Dozens of representatives of NHS trusts and other healthcare bodies are among the signatories to the letter, which has also been sent to the Department for Education and the Department of Health and Social Care.
Representatives of organisations and companies in sectors including engineering, manufacturing, local government and the creative industries are also among those lending their support, alongside lobby groups such as the Confederation of British Industry, the Science Industry Partnership and the Royal Town Planning Institute.
University figures who have signed include Charles Egbu, vice-chancellor of Leeds Trinity University; Chris Day, vice-chancellor of Newcastle University and chair of the Russell Group; Kathryn Mitchell, vice-chancellor of the University of Derby; and Jane Harrington, vice-chancellor of the University of Greenwich.
Ania de Berg, director of apprenticeships at the University of Manchester, said level 7 opportunities had had a “transformative” effect - particularly on the NHS - while Priti Kharbanda, head of apprenticeships at Buckinghamshire New University, warned the move would leave only employers with additional funds able to invest in the leadership skills of their workforce, potentially creating a divide with the public sector.

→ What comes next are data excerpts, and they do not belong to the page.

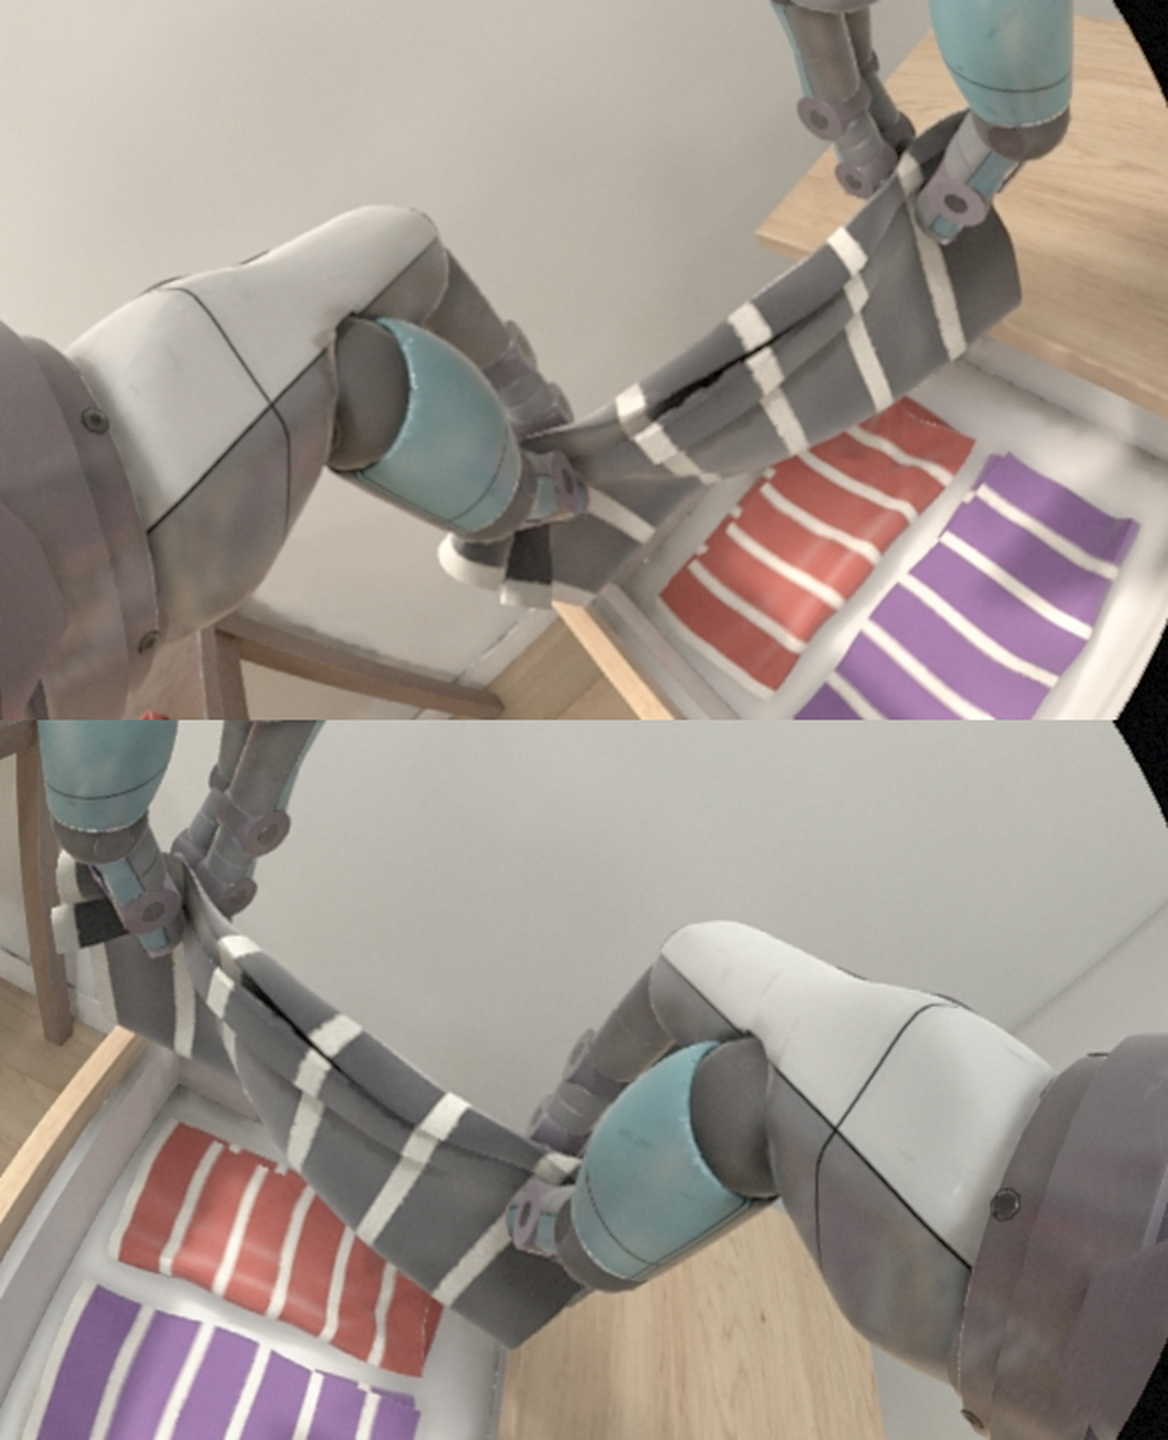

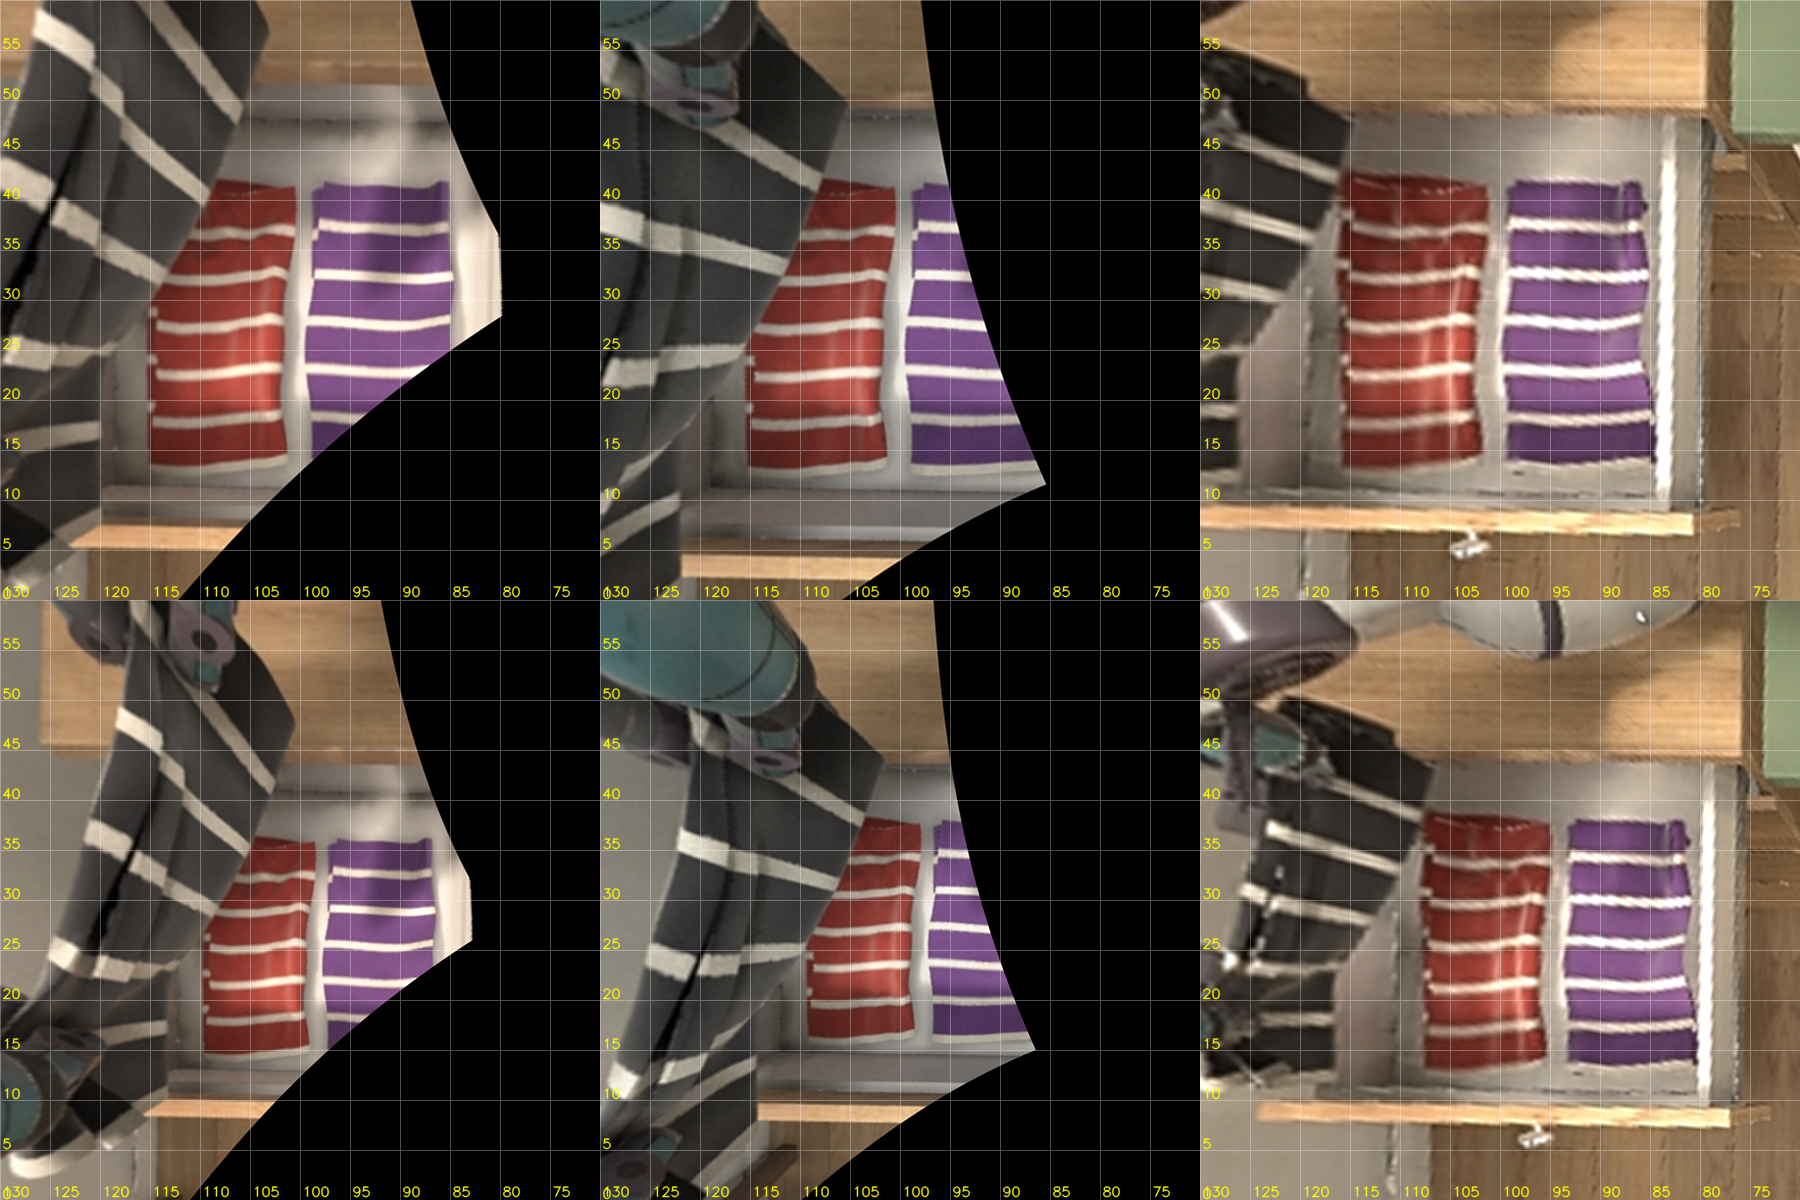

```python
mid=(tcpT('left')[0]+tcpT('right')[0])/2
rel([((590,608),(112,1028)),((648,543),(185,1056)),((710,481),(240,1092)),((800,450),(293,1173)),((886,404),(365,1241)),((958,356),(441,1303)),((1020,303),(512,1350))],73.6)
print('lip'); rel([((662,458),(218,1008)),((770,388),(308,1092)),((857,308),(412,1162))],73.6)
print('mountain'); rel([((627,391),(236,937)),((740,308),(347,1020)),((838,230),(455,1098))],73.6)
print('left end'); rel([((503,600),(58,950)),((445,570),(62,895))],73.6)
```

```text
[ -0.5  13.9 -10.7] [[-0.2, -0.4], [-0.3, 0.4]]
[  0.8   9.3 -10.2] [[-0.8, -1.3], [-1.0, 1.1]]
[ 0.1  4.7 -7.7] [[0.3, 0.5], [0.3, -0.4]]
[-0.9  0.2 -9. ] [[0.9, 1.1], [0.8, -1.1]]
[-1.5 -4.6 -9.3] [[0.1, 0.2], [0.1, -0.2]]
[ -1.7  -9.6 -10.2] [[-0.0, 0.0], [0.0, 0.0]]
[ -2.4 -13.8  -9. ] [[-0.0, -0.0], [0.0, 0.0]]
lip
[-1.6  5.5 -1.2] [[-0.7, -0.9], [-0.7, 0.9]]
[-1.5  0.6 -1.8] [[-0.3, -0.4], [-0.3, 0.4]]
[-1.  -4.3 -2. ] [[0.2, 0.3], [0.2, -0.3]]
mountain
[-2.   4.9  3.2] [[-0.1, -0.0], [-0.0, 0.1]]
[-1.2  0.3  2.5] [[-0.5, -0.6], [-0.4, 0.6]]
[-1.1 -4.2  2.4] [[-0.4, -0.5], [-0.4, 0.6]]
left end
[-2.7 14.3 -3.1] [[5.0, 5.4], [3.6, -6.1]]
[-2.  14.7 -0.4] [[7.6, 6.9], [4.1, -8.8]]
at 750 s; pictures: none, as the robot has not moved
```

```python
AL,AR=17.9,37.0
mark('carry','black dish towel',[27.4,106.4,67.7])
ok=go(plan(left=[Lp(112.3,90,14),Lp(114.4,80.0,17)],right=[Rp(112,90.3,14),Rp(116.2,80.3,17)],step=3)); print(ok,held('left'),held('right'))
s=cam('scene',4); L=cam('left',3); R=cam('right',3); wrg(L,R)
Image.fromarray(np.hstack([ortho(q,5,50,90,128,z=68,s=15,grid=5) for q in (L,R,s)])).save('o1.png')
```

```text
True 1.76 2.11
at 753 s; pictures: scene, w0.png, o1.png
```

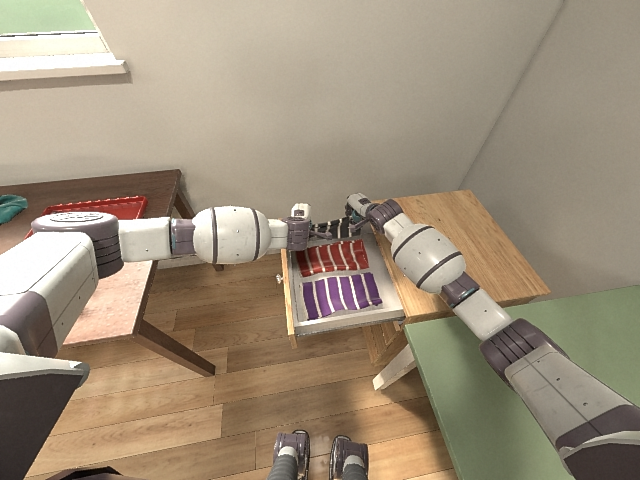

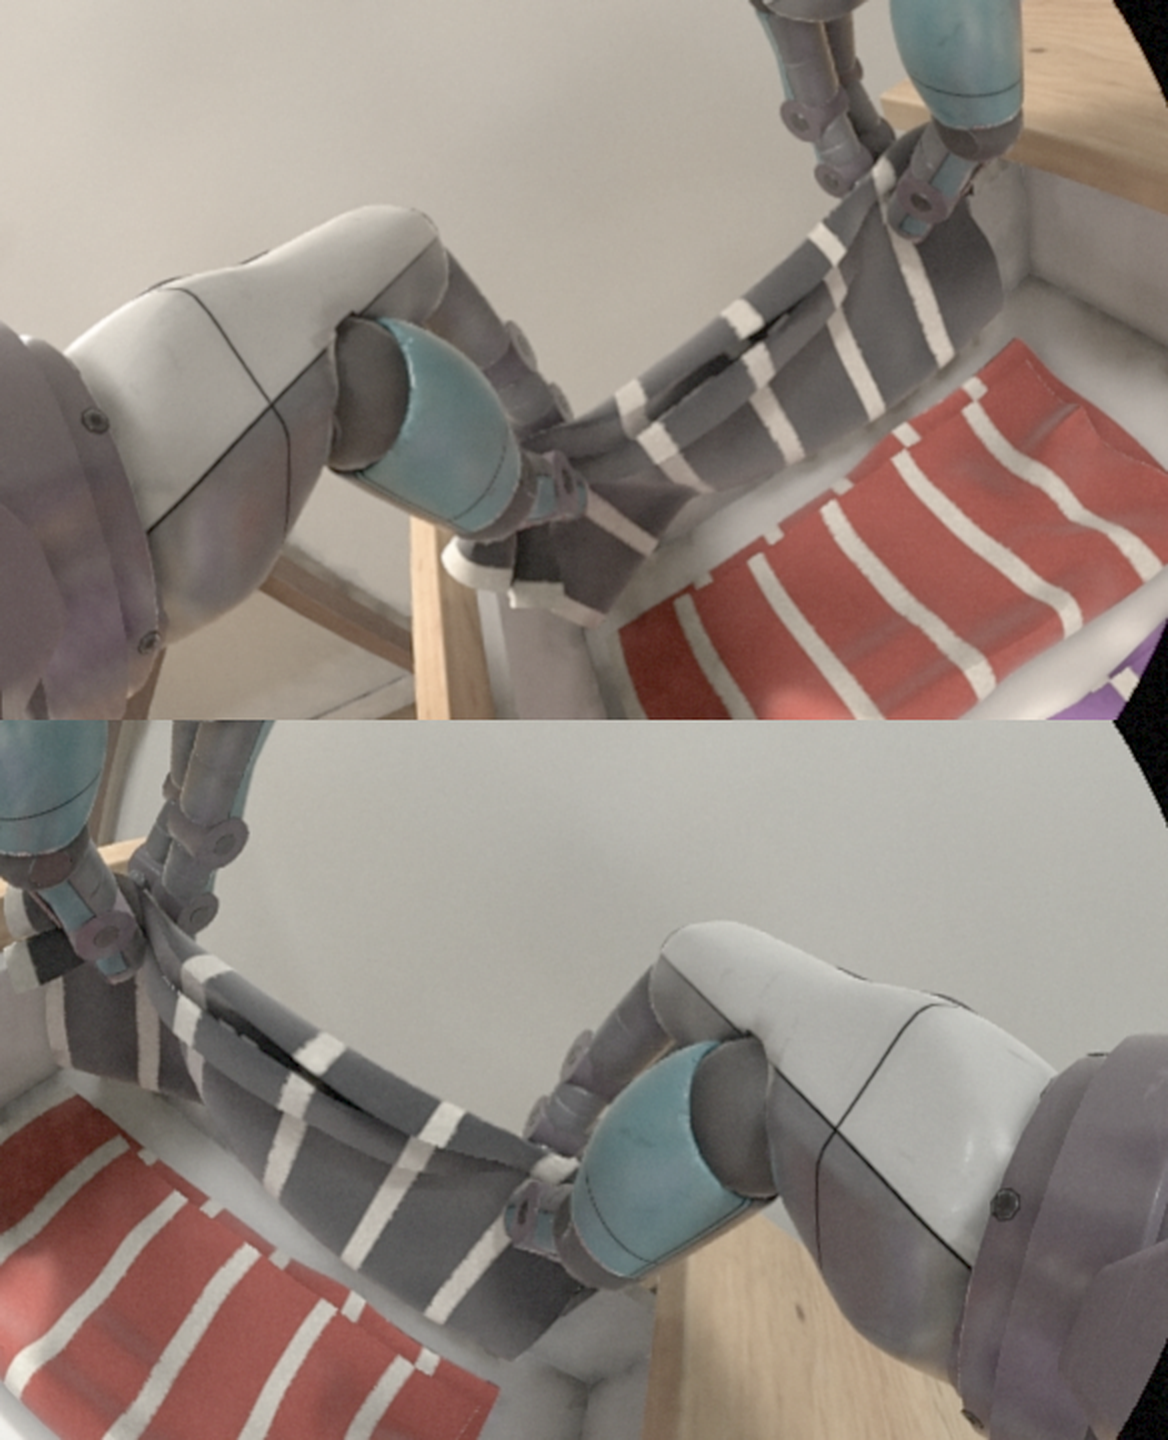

The letter points out that Office for Budget Responsibility forecasts predict a £800 million gap between receipts from employer contributions to the levy and the apprenticeship programme budget – which could fund the cost of level 7 apprenticeships three times over – and it calls for these receipts to be “strategically reinvested into the skills system”.
Boosting education and training opportunities for young people needn’t come at the expense of the need to retrain and upskill people already in the workforce, the letter says, adding that “shifting and storing up problems elsewhere in the skills system will not deliver the high-skill, high-productivity workforce the UK needs”.
It says the decision to defund level 7 apprenticeships has “lacked clarity and transparency” and urges the department for education to publish the rationale and evidence base in order for it to be properly analysed by stakeholders.
“We hope you will work with us to look holistically at the potential impacts and unintended consequences of this policy and step in to prevent it slowing down the growth agenda,” the letter concludes.
Vanessa Wilson, the chief executive of University Alliance, said the impact of the policy change would “have far-reaching effects across different industries and unintended consequences for multiple planks of the government’s skills, opportunity and growth agenda”.
She added the letter showed the “strength of feeling from a diverse set of professionals on the same issue is irrefutable”.